Mumbai-based drug maker Cipla’s share price came off one-month low to end at Rs 442.40 on NSE after reporting a 6% increase in net profit to Rs 351 crore during the fiscal third quarter to December 2019.
On a consolidated basis, Cipla’s net profit gained 5.66% to Rs 351.03 crore in as against Rs 332.20 crore a year ago.
Cipla’s net sales advanced 8.40% on year to Rs 4,234.55 crore in Q3 FY20.
Profit before Tax jumped 12.81% to Rs 506.40 crore in Q3 FY20 as compared to Rs 448.88 crore posted in Q3 FY19. Total tax expenses, for the quarter, jumped 21.59% to Rs 152.82 crore YoY
EBITDA grew 5.27% to Rs 758 crore in Q3 FY20 from Rs 720 crore in Q3 FY19. The EBITDA margin stood at 17.3% in Q3 FY20 as against 18% in Q3 FY19. The profit margin was at 8% in Q3 FY20 as compared to 8.3% in Q3 FY19.
In the Indian business segment, the company saw strong growth across both prescription and trade generic businesses.
The overall business revenues grew 13% on the year, revenues from prescription business improved by 14% on the year while the revenues from trade generics business recorded growth of 7%.
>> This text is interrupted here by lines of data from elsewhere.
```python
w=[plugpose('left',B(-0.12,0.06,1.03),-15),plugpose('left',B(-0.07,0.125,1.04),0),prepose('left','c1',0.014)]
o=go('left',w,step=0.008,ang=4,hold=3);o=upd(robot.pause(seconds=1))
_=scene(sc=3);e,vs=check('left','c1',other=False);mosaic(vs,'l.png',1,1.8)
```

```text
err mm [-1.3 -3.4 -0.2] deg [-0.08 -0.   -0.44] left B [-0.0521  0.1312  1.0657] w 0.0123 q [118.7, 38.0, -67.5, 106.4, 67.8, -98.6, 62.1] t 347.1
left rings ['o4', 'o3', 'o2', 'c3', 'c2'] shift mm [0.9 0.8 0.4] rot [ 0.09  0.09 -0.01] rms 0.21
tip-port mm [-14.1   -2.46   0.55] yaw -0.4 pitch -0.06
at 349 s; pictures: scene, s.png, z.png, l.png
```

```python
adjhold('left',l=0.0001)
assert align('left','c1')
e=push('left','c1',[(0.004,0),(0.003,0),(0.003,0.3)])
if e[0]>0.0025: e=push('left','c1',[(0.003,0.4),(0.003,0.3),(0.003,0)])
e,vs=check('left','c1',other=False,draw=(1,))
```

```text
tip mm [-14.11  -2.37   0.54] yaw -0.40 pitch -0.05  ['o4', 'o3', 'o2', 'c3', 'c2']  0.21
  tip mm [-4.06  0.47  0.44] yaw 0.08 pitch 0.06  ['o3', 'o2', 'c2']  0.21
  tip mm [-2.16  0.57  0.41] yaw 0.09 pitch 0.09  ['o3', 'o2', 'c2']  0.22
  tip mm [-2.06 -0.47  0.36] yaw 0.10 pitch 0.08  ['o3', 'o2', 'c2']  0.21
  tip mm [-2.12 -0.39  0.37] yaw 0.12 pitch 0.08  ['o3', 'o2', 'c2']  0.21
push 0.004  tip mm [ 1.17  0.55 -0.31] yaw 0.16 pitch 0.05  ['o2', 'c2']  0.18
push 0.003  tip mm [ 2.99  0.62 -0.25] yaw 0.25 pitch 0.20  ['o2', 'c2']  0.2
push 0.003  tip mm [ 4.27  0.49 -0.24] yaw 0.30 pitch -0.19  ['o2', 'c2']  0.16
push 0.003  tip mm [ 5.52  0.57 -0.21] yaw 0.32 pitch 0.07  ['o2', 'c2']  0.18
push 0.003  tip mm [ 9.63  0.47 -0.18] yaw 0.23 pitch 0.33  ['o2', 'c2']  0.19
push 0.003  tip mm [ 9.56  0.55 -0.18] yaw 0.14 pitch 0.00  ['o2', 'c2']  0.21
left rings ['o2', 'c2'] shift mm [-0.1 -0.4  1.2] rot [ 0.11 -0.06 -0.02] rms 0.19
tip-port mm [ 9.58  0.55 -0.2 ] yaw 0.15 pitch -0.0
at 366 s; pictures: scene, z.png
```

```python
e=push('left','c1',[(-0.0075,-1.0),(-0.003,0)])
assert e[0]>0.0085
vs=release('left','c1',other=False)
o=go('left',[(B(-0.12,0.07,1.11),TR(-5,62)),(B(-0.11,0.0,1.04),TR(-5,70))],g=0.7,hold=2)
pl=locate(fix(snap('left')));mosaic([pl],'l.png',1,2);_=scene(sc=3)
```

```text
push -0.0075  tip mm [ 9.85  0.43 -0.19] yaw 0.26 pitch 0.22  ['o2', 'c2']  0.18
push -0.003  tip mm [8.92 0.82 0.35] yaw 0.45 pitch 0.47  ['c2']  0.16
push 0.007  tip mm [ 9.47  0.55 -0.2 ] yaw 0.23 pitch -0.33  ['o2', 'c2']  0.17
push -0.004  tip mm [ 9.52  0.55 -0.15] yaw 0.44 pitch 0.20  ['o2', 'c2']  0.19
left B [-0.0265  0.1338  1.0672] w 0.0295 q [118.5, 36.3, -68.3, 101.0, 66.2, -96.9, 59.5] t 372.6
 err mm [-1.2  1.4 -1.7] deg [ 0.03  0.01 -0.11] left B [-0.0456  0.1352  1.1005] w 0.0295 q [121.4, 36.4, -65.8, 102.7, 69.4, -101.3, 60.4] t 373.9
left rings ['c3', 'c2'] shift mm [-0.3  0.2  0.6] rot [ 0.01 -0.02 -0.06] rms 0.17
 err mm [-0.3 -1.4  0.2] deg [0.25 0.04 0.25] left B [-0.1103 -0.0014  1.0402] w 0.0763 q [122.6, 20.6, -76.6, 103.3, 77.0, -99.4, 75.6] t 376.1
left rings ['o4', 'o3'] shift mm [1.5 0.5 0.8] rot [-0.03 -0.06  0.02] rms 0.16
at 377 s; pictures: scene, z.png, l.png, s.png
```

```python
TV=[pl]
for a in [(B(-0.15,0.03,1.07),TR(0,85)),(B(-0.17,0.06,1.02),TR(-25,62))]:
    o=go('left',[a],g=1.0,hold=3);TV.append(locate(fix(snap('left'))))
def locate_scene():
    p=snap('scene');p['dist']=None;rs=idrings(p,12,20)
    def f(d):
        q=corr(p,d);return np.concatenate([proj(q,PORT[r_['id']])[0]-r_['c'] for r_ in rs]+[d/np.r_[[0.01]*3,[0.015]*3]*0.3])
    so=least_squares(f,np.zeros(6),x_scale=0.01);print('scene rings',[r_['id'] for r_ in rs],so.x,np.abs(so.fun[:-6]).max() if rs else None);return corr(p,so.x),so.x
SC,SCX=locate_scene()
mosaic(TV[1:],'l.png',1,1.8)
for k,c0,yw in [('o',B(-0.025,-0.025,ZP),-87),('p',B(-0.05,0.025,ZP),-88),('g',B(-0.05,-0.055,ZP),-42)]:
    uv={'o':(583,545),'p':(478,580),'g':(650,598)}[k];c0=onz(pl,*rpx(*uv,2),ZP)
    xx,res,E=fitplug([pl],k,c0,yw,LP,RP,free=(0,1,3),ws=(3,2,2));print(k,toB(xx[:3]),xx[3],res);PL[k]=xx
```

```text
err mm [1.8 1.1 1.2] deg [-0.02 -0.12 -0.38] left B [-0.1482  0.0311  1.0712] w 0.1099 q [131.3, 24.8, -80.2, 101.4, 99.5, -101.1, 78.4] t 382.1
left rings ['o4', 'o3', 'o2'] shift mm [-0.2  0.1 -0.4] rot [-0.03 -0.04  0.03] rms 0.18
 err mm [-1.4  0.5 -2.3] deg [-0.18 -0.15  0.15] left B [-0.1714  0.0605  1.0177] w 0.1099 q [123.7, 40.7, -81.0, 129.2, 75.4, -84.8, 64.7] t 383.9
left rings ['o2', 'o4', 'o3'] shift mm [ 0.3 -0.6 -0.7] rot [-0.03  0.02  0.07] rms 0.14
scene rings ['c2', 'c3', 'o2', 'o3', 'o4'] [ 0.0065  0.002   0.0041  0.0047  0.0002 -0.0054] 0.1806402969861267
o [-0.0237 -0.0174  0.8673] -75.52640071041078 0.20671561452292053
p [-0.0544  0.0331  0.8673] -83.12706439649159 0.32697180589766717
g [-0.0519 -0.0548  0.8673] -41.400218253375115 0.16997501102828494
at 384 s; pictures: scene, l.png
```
US business revenues jumped 13% to $133 million on year. The investments in Research & Development (R&D) stood at Rs 308 crore (or 7% of sales) during the quarter.
India business continued its momentum with strong double-digit growth in the prescription business; growth coming back in the trade generics business, South Africa’s private market franchise continued to outperform the market significantly and the US generics business retained a healthy share in key assets despite multiple competitive entries.
The drugmaker, under One India vision, has integrated its formidable prescription & trade generics franchise along with the progressive wellness portfolio of Cipla Health.
Cipla is a global pharmaceutical company focused on agile and sustainable growth, complex generics, and deepening portfolio in our home markets of India, South Africa, North America, and key regulated and emerging markets
Formulation exports constitute 55% of FY19 revenues. The company is focusing on front-end model, especially for the US along with a gradual shift from loss-making HIV and other tenders to more lucrative respiratory and other opportunities in the US and EU
With 5% market share, Cipla is the third-largest player in the domestic formulations market.
The acute, chronic and sub-chronic revenues for the company are at 36%, 60% and 4%, respectively. Domestic formulations comprise around 38% of the total FY19 revenue.
Absence of any limited competition new launches in the US and concurrent erosion in cinacalcet prices led to a disproportionate adverse impact on gross margin during the quarter
Going forward, R&D spend will trend downwards and hence the earnings should get a boost. During the quarter, R&D spend stood at Rs310 crs (7.2% of sales and 34% of US sales). The R&D spend as % of US sales remains the highest in the industry and is hence leading to depressed performance
Net net we believe that going ahead CIPLA should do well ahead over the medium to long term.